Dear Sheila! I laughed and hugged her.
Later on, while we were doing a final polish on the kitchen (and sipping eggnog), I asked her if she remembered why we used to call the Bale Road Bridge the
“It was your old friend who thought that up. The one I had such a crush on.”
“Charlie Keen,” I said. “I haven’t seen him in a dog’s age. Except on TV. The poor man’s Sanjay Gupta.”
She whacked my arm. “Jealousy doesn’t become you, dear. Anyway, we were fishing from the bridge one day-you know, with those little poles we all had- and Charlie peered over the side and said, ‘You know, anyone who fell off this thing could not fail to kill themselves.’ It just struck us funny, and we laughed like maniacs. You don’t remember that?”
But then I did. Bale Road Bridge became Fail Road Bridge from that day on. And what old Charlie said was true enough. Bale Stream is very shallow at that point. Of course it flows into the Androscoggin (probably you can see the merging-point from Ackerman’s Field, although I never noticed), which is a lot deeper. And the Androscoggin flows to the sea. World leads onto world, doesn’t it? Each deeper than the last; this is a design all the earth proclaims.

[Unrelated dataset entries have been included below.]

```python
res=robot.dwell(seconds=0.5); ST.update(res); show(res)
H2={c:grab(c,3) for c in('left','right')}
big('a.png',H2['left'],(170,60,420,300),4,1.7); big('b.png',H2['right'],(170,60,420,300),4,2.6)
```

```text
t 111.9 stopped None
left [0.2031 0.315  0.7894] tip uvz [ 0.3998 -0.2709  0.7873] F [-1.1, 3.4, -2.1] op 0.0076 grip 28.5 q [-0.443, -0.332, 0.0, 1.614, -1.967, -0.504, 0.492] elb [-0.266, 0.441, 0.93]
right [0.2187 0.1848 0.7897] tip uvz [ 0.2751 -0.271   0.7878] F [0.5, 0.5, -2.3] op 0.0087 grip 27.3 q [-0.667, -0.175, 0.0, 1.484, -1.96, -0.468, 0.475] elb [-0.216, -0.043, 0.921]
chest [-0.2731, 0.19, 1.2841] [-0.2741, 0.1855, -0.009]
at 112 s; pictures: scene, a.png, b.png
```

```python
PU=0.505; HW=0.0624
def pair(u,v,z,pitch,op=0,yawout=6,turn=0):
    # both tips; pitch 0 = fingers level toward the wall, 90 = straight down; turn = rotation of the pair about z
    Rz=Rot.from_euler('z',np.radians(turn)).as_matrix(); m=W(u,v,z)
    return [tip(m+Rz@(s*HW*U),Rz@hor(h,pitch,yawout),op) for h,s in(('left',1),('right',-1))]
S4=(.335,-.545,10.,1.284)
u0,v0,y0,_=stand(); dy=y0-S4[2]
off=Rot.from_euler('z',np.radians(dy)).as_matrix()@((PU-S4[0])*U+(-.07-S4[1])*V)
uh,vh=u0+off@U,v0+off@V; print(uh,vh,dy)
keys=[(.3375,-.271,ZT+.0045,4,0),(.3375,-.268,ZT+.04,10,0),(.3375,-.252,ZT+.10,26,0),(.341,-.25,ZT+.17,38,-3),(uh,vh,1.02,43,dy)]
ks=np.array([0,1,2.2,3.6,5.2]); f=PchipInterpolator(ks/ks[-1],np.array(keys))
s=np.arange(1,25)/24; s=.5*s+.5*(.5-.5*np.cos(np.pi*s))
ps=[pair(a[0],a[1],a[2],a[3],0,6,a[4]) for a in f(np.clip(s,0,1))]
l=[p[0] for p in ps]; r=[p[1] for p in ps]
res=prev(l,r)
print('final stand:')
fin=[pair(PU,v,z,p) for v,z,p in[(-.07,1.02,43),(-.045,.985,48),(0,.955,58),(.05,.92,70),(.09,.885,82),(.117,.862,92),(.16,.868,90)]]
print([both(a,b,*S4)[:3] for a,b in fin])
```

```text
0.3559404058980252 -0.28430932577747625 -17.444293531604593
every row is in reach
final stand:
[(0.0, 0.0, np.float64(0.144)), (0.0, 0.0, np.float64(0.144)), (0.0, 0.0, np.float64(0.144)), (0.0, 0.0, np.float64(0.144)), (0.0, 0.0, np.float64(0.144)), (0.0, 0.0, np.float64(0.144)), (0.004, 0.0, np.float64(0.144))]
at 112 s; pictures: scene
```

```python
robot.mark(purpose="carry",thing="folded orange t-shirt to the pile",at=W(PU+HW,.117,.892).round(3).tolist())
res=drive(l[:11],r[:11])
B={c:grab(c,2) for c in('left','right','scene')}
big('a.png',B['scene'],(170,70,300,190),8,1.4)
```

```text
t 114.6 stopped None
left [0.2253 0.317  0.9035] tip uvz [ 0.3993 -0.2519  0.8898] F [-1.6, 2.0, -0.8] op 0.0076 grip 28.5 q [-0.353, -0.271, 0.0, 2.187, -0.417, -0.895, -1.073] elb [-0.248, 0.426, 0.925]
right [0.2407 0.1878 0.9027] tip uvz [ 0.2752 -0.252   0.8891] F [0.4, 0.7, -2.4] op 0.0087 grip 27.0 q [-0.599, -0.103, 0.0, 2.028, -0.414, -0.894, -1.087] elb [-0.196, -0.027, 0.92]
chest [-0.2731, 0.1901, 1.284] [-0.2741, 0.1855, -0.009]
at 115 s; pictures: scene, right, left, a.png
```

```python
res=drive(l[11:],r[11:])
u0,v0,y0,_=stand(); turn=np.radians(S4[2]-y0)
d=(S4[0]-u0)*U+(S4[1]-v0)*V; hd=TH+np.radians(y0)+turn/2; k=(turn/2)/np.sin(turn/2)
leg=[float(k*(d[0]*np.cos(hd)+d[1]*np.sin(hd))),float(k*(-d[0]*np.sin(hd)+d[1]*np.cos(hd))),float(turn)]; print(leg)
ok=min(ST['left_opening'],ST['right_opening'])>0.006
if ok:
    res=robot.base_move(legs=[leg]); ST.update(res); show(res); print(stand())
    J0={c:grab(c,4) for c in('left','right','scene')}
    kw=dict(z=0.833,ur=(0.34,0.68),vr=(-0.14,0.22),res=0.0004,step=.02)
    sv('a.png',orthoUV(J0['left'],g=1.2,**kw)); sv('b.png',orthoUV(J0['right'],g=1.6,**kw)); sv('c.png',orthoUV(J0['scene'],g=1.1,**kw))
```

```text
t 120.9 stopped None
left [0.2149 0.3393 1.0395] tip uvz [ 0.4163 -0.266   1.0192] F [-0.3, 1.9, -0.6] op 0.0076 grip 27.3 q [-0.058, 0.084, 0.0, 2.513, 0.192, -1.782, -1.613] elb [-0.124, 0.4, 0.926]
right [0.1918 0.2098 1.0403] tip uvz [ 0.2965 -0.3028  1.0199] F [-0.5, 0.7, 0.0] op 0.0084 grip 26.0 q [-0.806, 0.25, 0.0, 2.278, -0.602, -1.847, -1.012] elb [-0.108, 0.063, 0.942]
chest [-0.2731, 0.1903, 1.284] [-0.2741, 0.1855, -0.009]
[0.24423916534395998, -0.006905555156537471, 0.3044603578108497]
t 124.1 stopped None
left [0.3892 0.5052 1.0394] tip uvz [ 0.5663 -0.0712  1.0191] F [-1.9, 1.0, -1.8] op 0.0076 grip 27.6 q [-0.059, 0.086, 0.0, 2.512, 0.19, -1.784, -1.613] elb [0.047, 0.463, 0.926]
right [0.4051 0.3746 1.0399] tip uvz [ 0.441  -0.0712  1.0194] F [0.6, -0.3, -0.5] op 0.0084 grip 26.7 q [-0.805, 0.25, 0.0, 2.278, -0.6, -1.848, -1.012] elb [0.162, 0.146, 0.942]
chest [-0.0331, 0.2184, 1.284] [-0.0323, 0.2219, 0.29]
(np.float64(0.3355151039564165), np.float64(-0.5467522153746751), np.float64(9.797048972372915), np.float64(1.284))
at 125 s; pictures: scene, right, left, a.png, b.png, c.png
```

Don and Seth came back in, Sheila’s big guy and her little guy, all dusted with snow. We had a group hug, very New Age, and then I drove home listening to Christmas carols. Really happy for the first time in ever so long.
I believe these notes…this diary…this chronicle of madness avoided (perhaps by bare inches, I think I really did almost “go over the bridge”)…can end now.
Thank God, and merry Christmas to me.